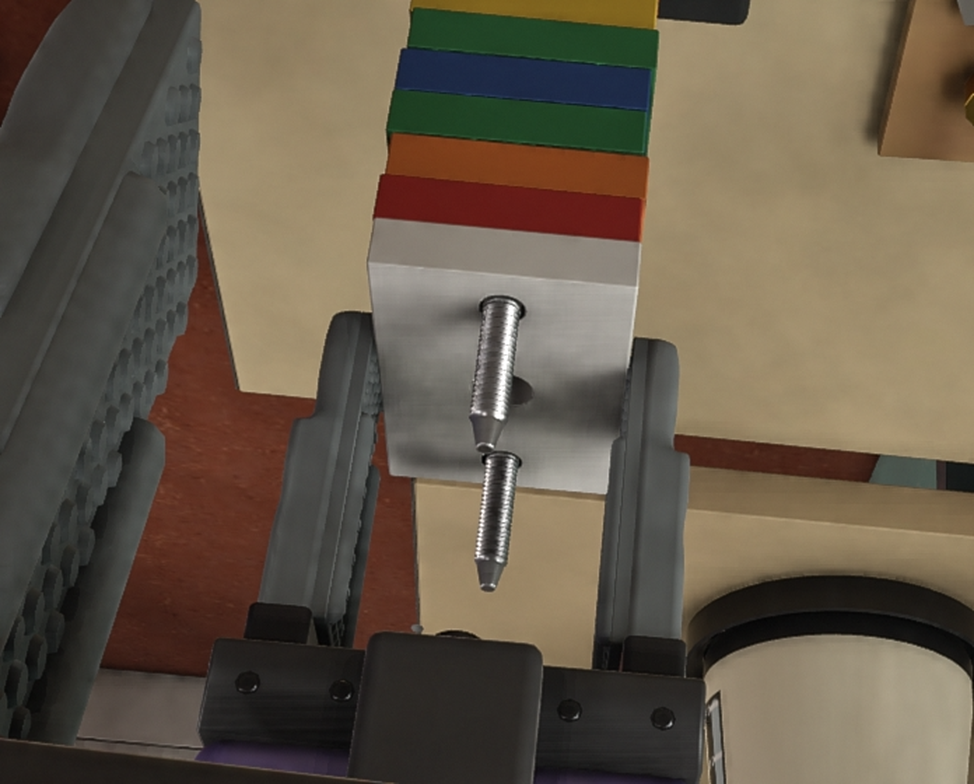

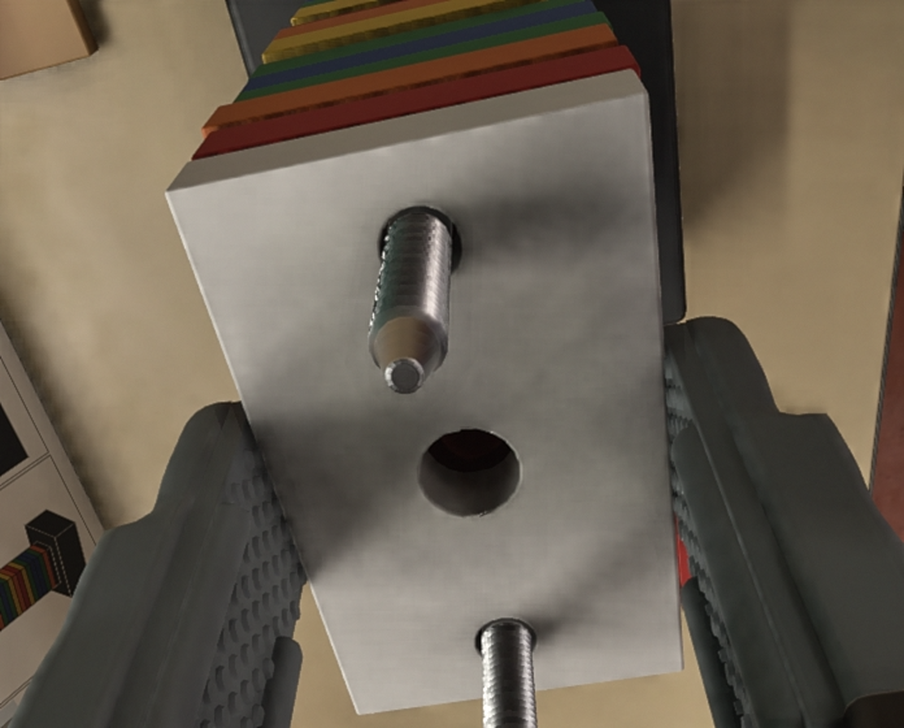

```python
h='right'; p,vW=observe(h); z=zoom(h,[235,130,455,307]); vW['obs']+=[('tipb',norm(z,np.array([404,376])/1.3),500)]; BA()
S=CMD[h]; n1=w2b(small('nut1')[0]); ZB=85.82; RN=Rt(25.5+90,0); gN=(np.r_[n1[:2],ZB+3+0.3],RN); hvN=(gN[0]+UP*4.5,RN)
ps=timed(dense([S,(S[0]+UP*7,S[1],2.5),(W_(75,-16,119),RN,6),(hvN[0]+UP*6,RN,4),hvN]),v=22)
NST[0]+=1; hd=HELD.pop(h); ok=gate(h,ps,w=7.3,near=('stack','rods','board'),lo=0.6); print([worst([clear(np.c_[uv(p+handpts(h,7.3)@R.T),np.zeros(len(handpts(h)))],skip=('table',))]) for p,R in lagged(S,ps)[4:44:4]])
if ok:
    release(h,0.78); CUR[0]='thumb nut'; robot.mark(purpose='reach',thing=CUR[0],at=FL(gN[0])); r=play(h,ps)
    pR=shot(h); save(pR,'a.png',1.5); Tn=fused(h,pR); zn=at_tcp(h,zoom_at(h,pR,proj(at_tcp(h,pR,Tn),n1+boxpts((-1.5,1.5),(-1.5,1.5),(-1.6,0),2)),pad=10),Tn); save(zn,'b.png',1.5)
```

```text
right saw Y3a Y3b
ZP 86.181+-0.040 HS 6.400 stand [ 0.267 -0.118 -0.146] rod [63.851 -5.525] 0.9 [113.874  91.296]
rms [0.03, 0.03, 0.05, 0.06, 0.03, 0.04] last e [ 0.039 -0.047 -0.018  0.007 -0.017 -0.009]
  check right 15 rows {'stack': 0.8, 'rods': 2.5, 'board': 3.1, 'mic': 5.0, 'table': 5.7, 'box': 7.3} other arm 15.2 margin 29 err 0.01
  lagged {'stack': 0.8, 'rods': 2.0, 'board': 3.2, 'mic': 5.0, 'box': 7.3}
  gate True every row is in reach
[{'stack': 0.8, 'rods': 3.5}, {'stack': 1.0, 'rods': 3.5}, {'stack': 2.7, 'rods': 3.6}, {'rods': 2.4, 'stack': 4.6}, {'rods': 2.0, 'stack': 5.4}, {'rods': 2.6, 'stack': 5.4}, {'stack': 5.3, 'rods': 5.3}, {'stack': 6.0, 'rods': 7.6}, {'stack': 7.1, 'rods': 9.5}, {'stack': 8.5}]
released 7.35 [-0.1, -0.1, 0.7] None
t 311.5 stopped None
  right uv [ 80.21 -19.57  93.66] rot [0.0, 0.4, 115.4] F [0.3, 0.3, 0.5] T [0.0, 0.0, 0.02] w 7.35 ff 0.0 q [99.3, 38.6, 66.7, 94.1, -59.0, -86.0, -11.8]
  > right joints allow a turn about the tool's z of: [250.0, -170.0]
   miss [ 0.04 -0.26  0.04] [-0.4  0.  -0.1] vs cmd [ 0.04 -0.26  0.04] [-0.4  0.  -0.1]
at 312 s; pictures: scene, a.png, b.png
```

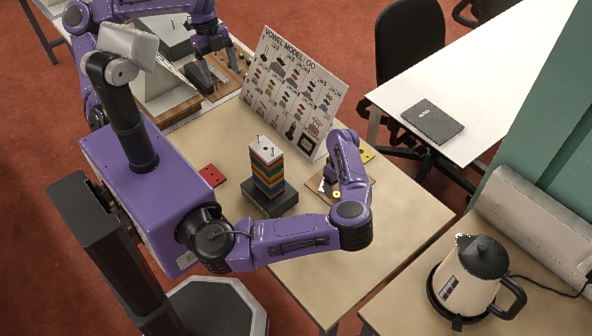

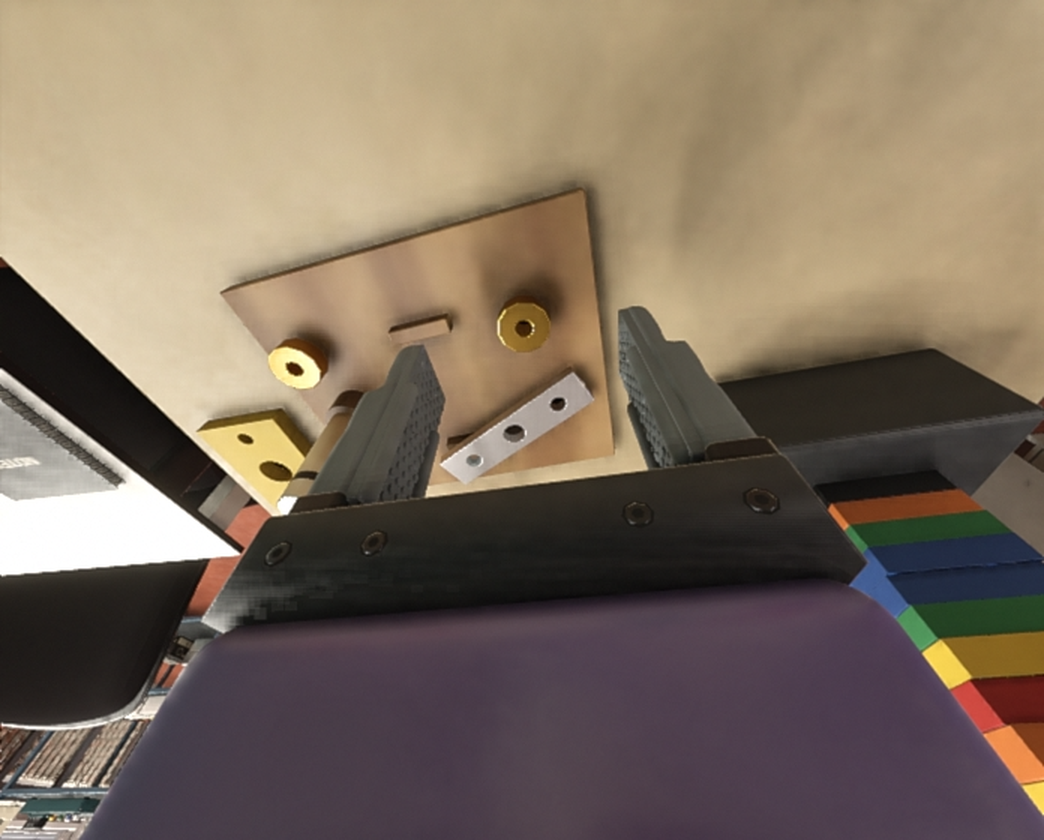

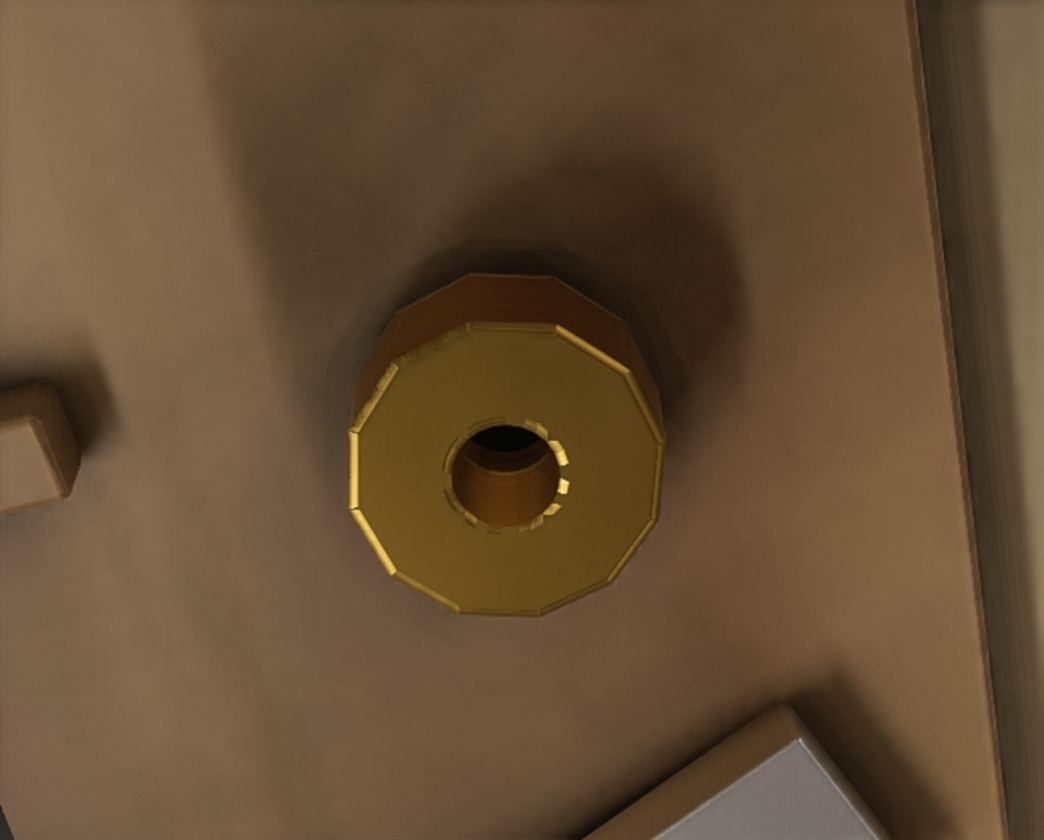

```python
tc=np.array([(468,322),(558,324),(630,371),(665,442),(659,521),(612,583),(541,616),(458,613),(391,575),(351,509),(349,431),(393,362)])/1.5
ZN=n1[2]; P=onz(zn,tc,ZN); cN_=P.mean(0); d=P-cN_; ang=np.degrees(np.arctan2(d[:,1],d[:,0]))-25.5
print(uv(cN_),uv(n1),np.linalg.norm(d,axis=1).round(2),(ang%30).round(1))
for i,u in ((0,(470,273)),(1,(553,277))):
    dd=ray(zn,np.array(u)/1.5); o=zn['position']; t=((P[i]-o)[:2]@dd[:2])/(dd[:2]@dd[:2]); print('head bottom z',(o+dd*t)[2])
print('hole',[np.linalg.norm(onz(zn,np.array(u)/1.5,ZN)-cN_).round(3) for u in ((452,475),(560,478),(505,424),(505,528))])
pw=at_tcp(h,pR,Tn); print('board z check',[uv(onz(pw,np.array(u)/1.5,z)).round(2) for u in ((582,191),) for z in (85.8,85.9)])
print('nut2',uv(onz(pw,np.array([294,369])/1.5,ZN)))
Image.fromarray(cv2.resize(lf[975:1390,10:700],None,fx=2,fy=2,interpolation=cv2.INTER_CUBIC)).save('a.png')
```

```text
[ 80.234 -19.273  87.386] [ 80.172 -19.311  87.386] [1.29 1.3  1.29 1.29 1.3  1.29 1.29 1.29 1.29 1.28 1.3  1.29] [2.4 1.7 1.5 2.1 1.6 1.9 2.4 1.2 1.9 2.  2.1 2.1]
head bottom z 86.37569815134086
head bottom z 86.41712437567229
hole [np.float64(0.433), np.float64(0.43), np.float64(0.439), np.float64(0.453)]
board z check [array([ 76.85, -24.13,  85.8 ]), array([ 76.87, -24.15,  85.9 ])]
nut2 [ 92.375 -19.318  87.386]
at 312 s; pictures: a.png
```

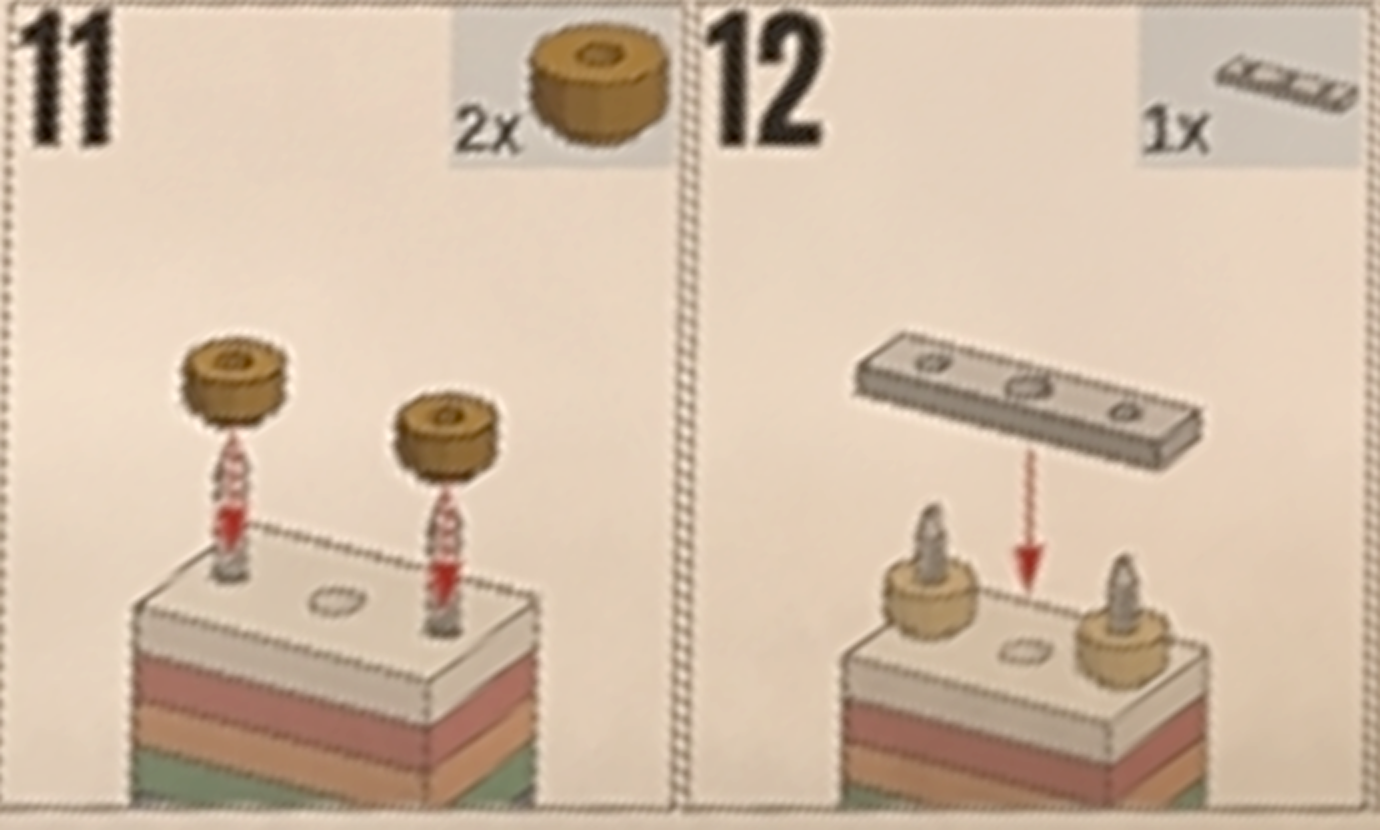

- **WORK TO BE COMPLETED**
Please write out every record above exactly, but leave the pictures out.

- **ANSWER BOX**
```python
h='right'; p,vW=observe(h); z=zoom(h,[235,130,455,307]); vW['obs']+=[('tipb',norm(z,np.array([404,376])/1.3),500)]; BA()
S=CMD[h]; n1=w2b(small('nut1')[0]); ZB=85.82; RN=Rt(25.5+90,0); gN=(np.r_[n1[:2],ZB+3+0.3],RN); hvN=(gN[0]+UP*4.5,RN)
ps=timed(dense([S,(S[0]+UP*7,S[1],2.5),(W_(75,-16,119),RN,6),(hvN[0]+UP*6,RN,4),hvN]),v=22)
NST[0]+=1; hd=HELD.pop(h); ok=gate(h,ps,w=7.3,near=('stack','rods','board'),lo=0.6); print([worst([clear(np.c_[uv(p+handpts(h,7.3)@R.T),np.zeros(len(handpts(h)))],skip=('table',))]) for p,R in lagged(S,ps)[4:44:4]])
if ok:
    release(h,0.78); CUR[0]='thumb nut'; robot.mark(purpose='reach',thing=CUR[0],at=FL(gN[0])); r=play(h,ps)
    pR=shot(h); save(pR,'a.png',1.5); Tn=fused(h,pR); zn=at_tcp(h,zoom_at(h,pR,proj(at_tcp(h,pR,Tn),n1+boxpts((-1.5,1.5),(-1.5,1.5),(-1.6,0),2)),pad=10),Tn); save(zn,'b.png',1.5)
```

```text
right saw Y3a Y3b
ZP 86.181+-0.040 HS 6.400 stand [ 0.267 -0.118 -0.146] rod [63.851 -5.525] 0.9 [113.874  91.296]
rms [0.03, 0.03, 0.05, 0.06, 0.03, 0.04] last e [ 0.039 -0.047 -0.018  0.007 -0.017 -0.009]
  check right 15 rows {'stack': 0.8, 'rods': 2.5, 'board': 3.1, 'mic': 5.0, 'table': 5.7, 'box': 7.3} other arm 15.2 margin 29 err 0.01
  lagged {'stack': 0.8, 'rods': 2.0, 'board': 3.2, 'mic': 5.0, 'box': 7.3}
  gate True every row is in reach
[{'stack': 0.8, 'rods': 3.5}, {'stack': 1.0, 'rods': 3.5}, {'stack': 2.7, 'rods': 3.6}, {'rods': 2.4, 'stack': 4.6}, {'rods': 2.0, 'stack': 5.4}, {'rods': 2.6, 'stack': 5.4}, {'stack': 5.3, 'rods': 5.3}, {'stack': 6.0, 'rods': 7.6}, {'stack': 7.1, 'rods': 9.5}, {'stack': 8.5}]
released 7.35 [-0.1, -0.1, 0.7] None
t 311.5 stopped None
  right uv [ 80.21 -19.57  93.66] rot [0.0, 0.4, 115.4] F [0.3, 0.3, 0.5] T [0.0, 0.0, 0.02] w 7.35 ff 0.0 q [99.3, 38.6, 66.7, 94.1, -59.0, -86.0, -11.8]
  > right joints allow a turn about the tool's z of: [250.0, -170.0]
   miss [ 0.04 -0.26  0.04] [-0.4  0.  -0.1] vs cmd [ 0.04 -0.26  0.04] [-0.4  0.  -0.1]
at 312 s; pictures: scene, a.png, b.png
```




```python
tc=np.array([(468,322),(558,324),(630,371),(665,442),(659,521),(612,583),(541,616),(458,613),(391,575),(351,509),(349,431),(393,362)])/1.5
ZN=n1[2]; P=onz(zn,tc,ZN); cN_=P.mean(0); d=P-cN_; ang=np.degrees(np.arctan2(d[:,1],d[:,0]))-25.5
print(uv(cN_),uv(n1),np.linalg.norm(d,axis=1).round(2),(ang%30).round(1))
for i,u in ((0,(470,273)),(1,(553,277))):
    dd=ray(zn,np.array(u)/1.5); o=zn['position']; t=((P[i]-o)[:2]@dd[:2])/(dd[:2]@dd[:2]); print('head bottom z',(o+dd*t)[2])
print('hole',[np.linalg.norm(onz(zn,np.array(u)/1.5,ZN)-cN_).round(3) for u in ((452,475),(560,478),(505,424),(505,528))])
pw=at_tcp(h,pR,Tn); print('board z check',[uv(onz(pw,np.array(u)/1.5,z)).round(2) for u in ((582,191),) for z in (85.8,85.9)])
print('nut2',uv(onz(pw,np.array([294,369])/1.5,ZN)))
Image.fromarray(cv2.resize(lf[975:1390,10:700],None,fx=2,fy=2,interpolation=cv2.INTER_CUBIC)).save('a.png')
```

```text
[ 80.234 -19.273  87.386] [ 80.172 -19.311  87.386] [1.29 1.3  1.29 1.29 1.3  1.29 1.29 1.29 1.29 1.28 1.3  1.29] [2.4 1.7 1.5 2.1 1.6 1.9 2.4 1.2 1.9 2.  2.1 2.1]
head bottom z 86.37569815134086
head bottom z 86.41712437567229
hole [np.float64(0.433), np.float64(0.43), np.float64(0.439), np.float64(0.453)]
board z check [array([ 76.85, -24.13,  85.8 ]), array([ 76.87, -24.15,  85.9 ])]
nut2 [ 92.375 -19.318  87.386]
at 312 s; pictures: a.png
```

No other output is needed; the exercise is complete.